Beyond The Occult: Twenty Years' Research into the Paranormal by Wilson Colin

Beyond The Occult: Twenty Years' Research into the Paranormal by Wilson Colin

Author:Wilson, Colin [Wilson, Colin]
Language: eng
Format: epub
Tags: Beyond the Occult
ISBN: 9781905857692
Publisher: Watkins Publishing
Published: 2013-07-04T00:00:00+00:00


Being at length tired, I sat down to rest upon a rock at the edge of the water. My attention was quite taken up with the extreme beauty of the scene before me. There was not a sound of movement, except the soft ripple of the water on the sand at my feet. Presently I felt a cold chill creep through me, and a curious stiffness in my limbs, as if I could not move, though wishing to do so. I felt frightened, yet chained to the spot, as if impelled to stare at the water straight in front of me. Gradually a black cloud seemed to rise, and in the midst of it I saw a tall man, in a suit of tweed, jump into the water and sink.

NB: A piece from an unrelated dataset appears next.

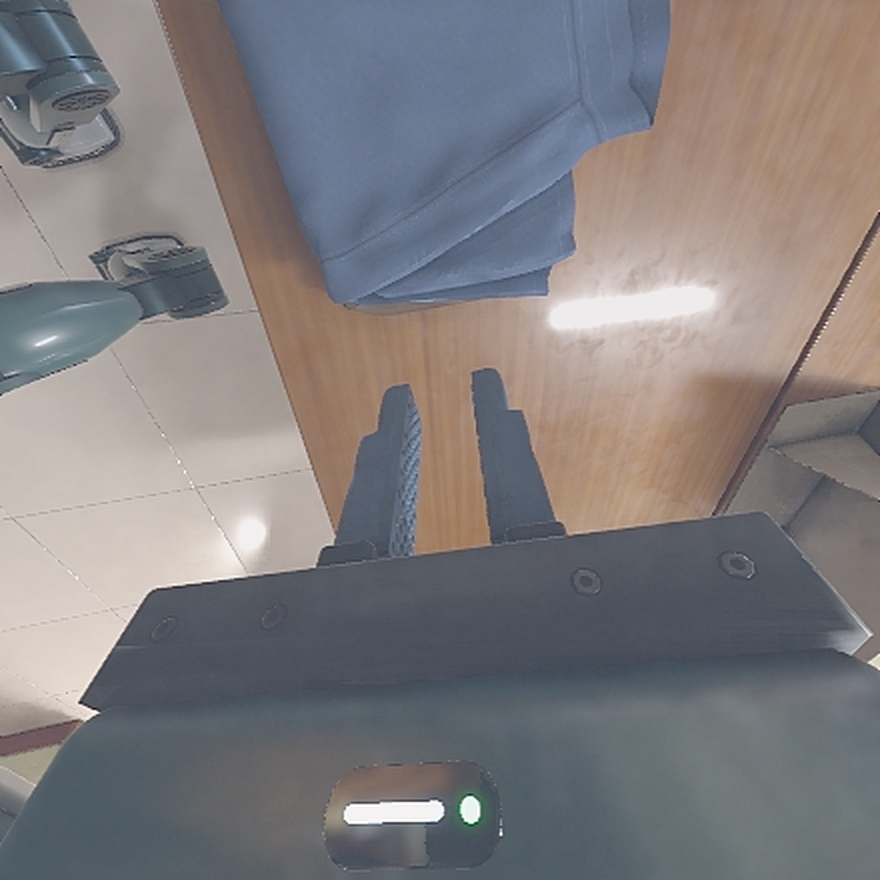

In a moment the darkness was gone, and I again became sensible of the heat and the sunshine, but I was awed and felt eerie … . On my sister’s arrival I told her of the occurrence: she was surprised but inclined to laugh at it. When we got home I told my brother: he treated the subject in much the same manner. However, about a week afterwards a Mr Espie, a bank clerk (unknown to me), committed suicide by drowning at that very spot. He left a letter for his wife, indicating that for some time he had contemplated his death … .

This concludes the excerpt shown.